The Federal Communications Commission voted unanimously to approve Verizon Wireless's $3.9 billion purchase of spectrum from a group of cable companies, related joint marketing agreements, as well as the divestiture of spectrum by Verizon through a sale to T-Mobile, which was added to the deal to reduce spectrum concentration.
The Department of Justice reviewed the deal for antitrust violations, and approved with a few alterations to their joint operating agreement. The FCC is required to approve on the transfer of spectrum licenses, and attached conditions that obligate Verizon Wireless to make its network available for data roaming purposes for subscribers of rival carriers.
This drew objections in the form of concurring opinions from Republican commissioners Robert McDowell and Ajit Pai. Currently, an FCC order mandating data roaming access in on appeal in the federal courts. Pai raised the concern that if the data roaming mandate was overturned, Verizon Wireless, "will have been compelled to abide by an otherwise unlawful mandate for five years -- an eternity in this dynamic industry."
McDowell also objected to the "exhaustive discussion" of the Justice Department's antitrust review of the joint marketing aspects deal, under which the cable companies and Verizon will be cross-marketing products and services to their customers. Still, both Republican commissioners voted to approve the deal.
The Communications Workers of America, which sought to block the deal on antitrust grounds, issued a statement slamming the FCC order. "The FCC's decision allowing Big Cable to virtually monopolize wireline and video connections to millions of homes will lead to job loss and hit consumers with higher prices," they said.
Other groups that had proposed conditions on the deal weighed in with mixed feelings. The Alliance for Broadband Competition said the order, "does not go far enough to ensure a competitive landscape" but that the group was glad to have some of its concerns addressed. RCA, which represents rural and regional wireless carriers, would have preferred more spectrum divestiture but backed the data roaming conditions.
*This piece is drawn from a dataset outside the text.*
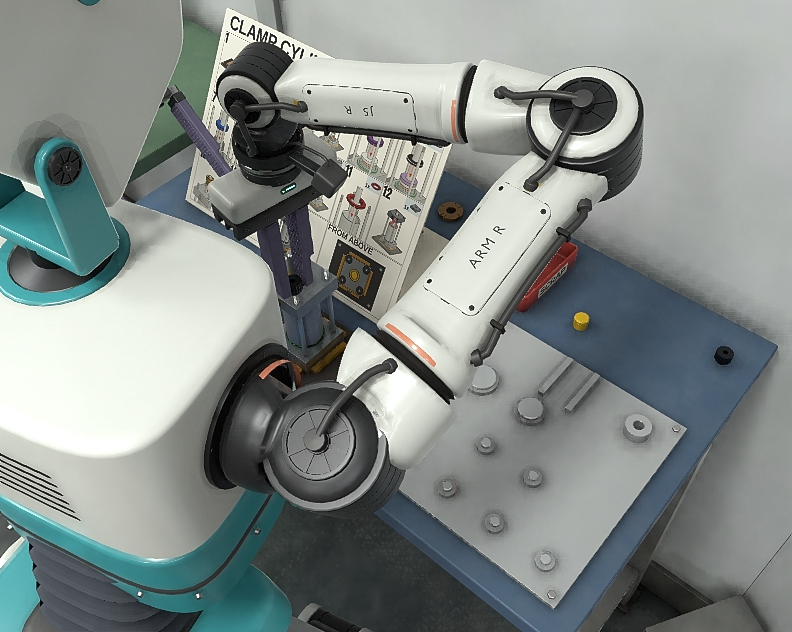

Verizon Wireless president and CEO Dan Mead said the company would, "work aggressively to ensure that we put this previously unused spectrum to use quickly to benefit customers." Now that the deal has been approved by regulators, Verizon Wireless plans to proceed with its plan to sell spectrum licenses in the 700MHz lower A and B block. Mead said that, "more than 65 parties have requested and received information about the spectrum we are selling."